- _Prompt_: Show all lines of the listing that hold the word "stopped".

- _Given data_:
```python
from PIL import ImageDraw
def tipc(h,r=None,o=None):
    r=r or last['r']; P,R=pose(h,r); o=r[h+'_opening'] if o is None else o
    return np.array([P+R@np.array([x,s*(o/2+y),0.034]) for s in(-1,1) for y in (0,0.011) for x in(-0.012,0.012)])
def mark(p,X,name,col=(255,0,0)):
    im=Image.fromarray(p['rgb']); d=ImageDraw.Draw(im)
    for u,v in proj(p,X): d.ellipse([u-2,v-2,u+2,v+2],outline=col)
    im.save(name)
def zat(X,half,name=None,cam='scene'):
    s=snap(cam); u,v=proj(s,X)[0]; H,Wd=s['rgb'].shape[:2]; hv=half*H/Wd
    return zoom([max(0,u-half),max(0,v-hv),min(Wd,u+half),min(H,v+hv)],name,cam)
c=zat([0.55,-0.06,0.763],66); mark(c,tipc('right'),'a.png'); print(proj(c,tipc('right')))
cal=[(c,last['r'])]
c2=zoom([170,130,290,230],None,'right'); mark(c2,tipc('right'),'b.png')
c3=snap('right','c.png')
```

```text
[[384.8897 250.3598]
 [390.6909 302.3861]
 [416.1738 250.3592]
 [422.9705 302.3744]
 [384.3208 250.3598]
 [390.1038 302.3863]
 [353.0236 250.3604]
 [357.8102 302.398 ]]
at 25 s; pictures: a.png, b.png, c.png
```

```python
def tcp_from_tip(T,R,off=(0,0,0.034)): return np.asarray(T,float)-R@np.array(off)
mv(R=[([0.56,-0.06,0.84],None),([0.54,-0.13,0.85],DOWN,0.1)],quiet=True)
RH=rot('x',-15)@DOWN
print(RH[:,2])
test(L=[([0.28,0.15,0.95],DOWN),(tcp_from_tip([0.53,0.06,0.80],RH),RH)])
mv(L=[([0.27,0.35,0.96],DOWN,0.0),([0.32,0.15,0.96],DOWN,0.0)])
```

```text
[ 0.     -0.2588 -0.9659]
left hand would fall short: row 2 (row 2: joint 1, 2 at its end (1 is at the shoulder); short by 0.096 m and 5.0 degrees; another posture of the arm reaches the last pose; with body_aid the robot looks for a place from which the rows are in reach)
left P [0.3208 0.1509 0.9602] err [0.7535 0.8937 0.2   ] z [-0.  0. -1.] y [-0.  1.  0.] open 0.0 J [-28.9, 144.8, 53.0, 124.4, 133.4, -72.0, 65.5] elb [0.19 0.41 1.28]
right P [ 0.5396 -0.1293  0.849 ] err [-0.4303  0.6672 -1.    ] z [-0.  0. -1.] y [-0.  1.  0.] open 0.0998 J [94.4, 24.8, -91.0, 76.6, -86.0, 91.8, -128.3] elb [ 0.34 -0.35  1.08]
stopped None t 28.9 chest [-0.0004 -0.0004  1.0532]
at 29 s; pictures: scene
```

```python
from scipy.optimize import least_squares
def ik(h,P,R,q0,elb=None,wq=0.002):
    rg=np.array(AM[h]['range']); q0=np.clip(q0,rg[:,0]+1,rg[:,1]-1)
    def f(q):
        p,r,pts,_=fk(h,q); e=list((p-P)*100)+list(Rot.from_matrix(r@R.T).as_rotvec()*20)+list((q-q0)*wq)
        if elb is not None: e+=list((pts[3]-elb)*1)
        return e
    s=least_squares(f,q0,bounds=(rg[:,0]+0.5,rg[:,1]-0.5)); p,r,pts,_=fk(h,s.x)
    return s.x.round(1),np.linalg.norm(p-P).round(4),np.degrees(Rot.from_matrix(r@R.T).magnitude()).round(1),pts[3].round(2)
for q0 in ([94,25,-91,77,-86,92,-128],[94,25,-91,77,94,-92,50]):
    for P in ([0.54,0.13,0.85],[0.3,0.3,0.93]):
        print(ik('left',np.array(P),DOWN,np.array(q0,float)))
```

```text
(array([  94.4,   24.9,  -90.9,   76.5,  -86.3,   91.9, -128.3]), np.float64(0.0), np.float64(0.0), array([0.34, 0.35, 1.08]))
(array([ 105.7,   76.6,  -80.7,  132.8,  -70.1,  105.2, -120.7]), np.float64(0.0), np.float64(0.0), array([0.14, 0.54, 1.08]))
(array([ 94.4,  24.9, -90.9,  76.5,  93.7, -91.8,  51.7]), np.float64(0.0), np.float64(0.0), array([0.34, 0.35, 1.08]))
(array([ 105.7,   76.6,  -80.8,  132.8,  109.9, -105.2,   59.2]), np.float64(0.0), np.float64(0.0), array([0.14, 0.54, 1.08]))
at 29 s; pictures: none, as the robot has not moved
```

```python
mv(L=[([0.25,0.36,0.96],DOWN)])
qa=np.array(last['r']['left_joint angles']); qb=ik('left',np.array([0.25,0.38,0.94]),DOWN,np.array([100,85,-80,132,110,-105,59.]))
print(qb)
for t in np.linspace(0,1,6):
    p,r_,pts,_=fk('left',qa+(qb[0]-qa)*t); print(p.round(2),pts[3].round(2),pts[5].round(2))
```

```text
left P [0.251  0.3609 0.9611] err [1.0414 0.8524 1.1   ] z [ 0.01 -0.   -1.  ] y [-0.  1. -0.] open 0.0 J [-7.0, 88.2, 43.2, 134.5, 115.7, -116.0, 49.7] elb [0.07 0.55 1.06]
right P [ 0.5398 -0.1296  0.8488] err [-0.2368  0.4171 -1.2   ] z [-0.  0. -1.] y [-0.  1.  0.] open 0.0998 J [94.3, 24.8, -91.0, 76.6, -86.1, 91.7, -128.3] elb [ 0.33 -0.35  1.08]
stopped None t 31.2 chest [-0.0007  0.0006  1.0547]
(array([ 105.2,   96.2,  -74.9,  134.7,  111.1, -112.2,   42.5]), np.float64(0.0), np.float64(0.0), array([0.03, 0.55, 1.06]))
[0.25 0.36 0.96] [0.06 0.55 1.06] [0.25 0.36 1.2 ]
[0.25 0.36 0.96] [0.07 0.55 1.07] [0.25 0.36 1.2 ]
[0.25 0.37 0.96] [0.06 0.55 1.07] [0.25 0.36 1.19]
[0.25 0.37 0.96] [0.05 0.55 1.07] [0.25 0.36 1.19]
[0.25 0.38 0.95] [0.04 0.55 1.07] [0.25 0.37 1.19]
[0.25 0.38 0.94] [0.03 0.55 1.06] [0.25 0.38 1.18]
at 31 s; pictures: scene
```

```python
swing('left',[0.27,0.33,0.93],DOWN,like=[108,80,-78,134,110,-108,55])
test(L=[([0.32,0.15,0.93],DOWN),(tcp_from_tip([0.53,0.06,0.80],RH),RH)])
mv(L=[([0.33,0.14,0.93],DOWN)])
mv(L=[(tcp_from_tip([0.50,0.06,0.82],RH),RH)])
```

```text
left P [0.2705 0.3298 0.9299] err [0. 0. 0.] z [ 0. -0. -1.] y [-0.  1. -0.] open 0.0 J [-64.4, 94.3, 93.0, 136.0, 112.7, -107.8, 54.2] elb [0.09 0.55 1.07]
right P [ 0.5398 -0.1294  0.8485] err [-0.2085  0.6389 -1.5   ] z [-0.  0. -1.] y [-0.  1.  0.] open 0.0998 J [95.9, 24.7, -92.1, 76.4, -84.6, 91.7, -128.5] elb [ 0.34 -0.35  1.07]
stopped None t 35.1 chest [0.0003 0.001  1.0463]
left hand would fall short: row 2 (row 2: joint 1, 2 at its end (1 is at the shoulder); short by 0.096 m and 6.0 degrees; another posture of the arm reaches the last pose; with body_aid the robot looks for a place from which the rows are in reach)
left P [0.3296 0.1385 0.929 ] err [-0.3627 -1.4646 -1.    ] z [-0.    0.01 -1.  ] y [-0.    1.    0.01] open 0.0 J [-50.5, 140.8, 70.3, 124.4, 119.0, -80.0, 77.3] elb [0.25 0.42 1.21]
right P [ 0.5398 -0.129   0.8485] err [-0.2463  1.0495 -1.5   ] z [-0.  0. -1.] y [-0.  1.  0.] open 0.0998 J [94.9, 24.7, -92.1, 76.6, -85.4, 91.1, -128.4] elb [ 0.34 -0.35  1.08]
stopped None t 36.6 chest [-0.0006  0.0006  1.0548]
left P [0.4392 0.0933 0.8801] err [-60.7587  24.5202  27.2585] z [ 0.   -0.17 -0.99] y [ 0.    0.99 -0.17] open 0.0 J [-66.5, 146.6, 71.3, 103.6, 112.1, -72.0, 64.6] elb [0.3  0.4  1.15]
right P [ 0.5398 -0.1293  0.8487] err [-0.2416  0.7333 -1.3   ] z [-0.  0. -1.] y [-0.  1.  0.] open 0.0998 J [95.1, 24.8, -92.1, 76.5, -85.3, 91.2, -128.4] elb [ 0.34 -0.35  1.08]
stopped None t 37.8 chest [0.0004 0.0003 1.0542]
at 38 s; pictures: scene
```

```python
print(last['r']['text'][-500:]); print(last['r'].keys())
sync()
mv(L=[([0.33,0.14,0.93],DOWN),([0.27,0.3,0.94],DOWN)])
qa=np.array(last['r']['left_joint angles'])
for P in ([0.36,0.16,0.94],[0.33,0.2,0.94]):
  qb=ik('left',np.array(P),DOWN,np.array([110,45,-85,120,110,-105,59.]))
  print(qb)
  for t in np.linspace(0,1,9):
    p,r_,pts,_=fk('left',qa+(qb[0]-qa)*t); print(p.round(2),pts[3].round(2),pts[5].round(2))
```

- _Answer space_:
stopped None t 28.9 chest [-0.0004 -0.0004  1.0532]
stopped None t 31.2 chest [-0.0007  0.0006  1.0547]
stopped None t 35.1 chest [0.0003 0.001  1.0463]
stopped None t 36.6 chest [-0.0006  0.0006  1.0548]
stopped None t 37.8 chest [0.0004 0.0003 1.0542]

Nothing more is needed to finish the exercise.